I think that certainly political scientists could have sat around back in 1984 and 1985 and said, "Boy, it's more likely in the end that the Republican Party can produce a woman on the top of the ticket or the second place as a running mate than the Democratic Party." You know, sort of like Margaret Thatcher in Great Britain.

Tavis: They would have said that why, though? I don't mean to cut you off.

Carney: Well, because for people to accept, the ones who were resistant to the idea of a woman as Commander in Chief, they're more likely to accept it if it's from the tough party, the one that's tough on crime, tough on national defense. You know, Margaret Thatcher, the Iron Lady, sort of whatever the American version of that is. In some ways, that's what Sarah Palin is presenting herself as. You know, she's one tough conservative Republican and maybe that will sell.

Now the other side of this is the world's changed a lot. It's 2008 and, while the Republican Party hasn't at all become more progressive in most areas, it is, I think, more open. You see in its representation in Congress, its representation in the State Houses, more open to electing women than it was certainly 25 years ago.

Martin: But I think the key factor here is that women have had a hard time cracking executive level leadership. I mean, part of the reason Geraldine Ferraro had trouble is that she was a woman of Congress. How many people go straight from the Congress, from the House -

Tavis: - Condi, the Secretary of State, though.

Martin: That's true, but I'm just saying it's executive level leadership that tends to be the springboard to the White House. Governors tend to do better than members of Congress and that's part of the issue here. In fact, that's one of the talking points you've been hearing all week. I know you've been hearing it. "She has more executive experience than anybody on the Democratic ticket" and more than John McCain, for that matter.

Tavis: That's a good point, Michel. Is that line going to work, Elisabeth? Put another way, is that dog gonna hunt, that argument?

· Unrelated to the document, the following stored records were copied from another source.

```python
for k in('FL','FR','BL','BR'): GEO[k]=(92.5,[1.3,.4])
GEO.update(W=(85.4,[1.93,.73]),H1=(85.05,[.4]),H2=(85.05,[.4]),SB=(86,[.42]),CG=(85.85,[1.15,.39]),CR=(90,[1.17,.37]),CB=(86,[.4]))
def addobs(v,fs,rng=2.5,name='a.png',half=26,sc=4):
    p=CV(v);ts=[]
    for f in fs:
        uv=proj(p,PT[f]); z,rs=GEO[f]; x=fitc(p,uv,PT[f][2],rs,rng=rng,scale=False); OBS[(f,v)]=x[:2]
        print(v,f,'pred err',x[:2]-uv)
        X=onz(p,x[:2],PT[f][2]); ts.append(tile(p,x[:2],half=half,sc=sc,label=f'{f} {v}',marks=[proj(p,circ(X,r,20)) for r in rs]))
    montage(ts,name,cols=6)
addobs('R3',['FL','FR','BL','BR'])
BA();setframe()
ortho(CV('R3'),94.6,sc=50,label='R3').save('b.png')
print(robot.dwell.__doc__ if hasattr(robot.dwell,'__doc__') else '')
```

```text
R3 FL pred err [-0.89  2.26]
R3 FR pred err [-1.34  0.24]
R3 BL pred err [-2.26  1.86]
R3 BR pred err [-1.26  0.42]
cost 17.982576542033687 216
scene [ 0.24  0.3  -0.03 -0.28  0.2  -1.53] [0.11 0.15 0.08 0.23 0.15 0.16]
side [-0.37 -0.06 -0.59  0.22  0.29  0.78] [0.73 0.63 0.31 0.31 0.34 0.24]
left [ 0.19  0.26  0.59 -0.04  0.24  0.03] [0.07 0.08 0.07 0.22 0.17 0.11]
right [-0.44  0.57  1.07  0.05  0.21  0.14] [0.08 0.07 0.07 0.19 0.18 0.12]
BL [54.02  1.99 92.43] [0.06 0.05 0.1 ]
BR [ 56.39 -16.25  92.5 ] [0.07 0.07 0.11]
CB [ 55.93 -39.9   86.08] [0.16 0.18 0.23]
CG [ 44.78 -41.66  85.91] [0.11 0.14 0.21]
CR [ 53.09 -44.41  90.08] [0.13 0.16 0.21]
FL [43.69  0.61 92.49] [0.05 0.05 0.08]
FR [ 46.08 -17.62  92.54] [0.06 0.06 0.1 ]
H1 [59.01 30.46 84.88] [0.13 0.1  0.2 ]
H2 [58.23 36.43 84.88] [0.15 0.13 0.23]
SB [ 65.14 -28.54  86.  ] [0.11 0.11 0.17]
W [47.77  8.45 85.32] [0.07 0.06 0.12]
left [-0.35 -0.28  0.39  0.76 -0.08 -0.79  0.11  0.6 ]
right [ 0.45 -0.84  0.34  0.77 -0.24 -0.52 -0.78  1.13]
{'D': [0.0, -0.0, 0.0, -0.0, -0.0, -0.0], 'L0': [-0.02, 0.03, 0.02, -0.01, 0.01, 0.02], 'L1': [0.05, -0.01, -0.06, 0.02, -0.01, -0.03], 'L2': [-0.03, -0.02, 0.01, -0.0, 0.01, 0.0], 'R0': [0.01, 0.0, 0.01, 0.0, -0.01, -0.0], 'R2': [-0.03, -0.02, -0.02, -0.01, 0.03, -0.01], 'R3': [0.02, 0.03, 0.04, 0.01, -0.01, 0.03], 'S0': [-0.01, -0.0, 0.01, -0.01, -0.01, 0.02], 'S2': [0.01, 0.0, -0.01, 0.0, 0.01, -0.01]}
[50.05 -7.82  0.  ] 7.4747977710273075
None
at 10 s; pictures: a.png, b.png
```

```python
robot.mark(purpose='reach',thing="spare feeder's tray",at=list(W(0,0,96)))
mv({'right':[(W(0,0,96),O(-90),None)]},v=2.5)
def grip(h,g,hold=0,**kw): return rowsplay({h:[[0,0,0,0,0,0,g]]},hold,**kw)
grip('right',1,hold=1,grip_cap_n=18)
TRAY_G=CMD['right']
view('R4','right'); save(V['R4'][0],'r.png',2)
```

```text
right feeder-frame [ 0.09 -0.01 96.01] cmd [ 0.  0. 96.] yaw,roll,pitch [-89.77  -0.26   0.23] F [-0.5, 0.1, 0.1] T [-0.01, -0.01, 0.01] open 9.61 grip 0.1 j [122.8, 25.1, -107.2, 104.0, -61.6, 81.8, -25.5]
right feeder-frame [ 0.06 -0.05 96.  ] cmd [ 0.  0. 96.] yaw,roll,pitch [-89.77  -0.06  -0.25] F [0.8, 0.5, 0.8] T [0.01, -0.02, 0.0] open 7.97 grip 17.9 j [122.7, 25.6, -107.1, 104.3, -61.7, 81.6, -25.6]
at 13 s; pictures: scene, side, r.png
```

Bumiller: That she has more executive experience?

Tavis: Yes. They're gonna obviously ride that for a while.

Bumiller: You know, she's got twenty months of executive experience in a state the size of a medium-sized city and she was mayor of a city of seven thousand. I'm not sure it's gonna work. I mean, it's a very thin resume. There's no way around it. They are making this argument 24 hours a day now nonstop. You know, based on the comments you're hearing from people out in the country, they've got a very, very tough sell with that, you know.

I also want to say something about her as the attack dog, that traditional role of the vice presidential nominee. That is a really difficult line to walk for a woman. You can say this is a sexist comment, but a woman in television knows that it's really hard for a woman to do a really aggressive interview on television. You just can't do it the way a man can do it. You know, let us see how this goes with her in this role. Now she's very good at it because she deploys humor, but let's see.

Martin: I have to disagree with you. I think that Joe Biden has the tougher task here. I think that a lot of men, no matter the age, have a very hard time debating women. I think we've seen it time and time. We've seen Rick Lazio with Hillary Clinton. We saw it with, you know, Clayton Williams with Ann Richards.

I think you've seen it - Joe Biden did not cover himself with glory when he chaired the Judiciary Committee and handled the Anita Hill-Clarence Thomas hearings because I think he was kind of flummoxed by all the sort of subtext. I mean, obviously, there was the issue of sex and pornography and stuff involved, which is not the case. He did not cover himself with glory. I think a lot of men are thrown off their game by women in that debate and she is going to be the underdog because she's less well-known.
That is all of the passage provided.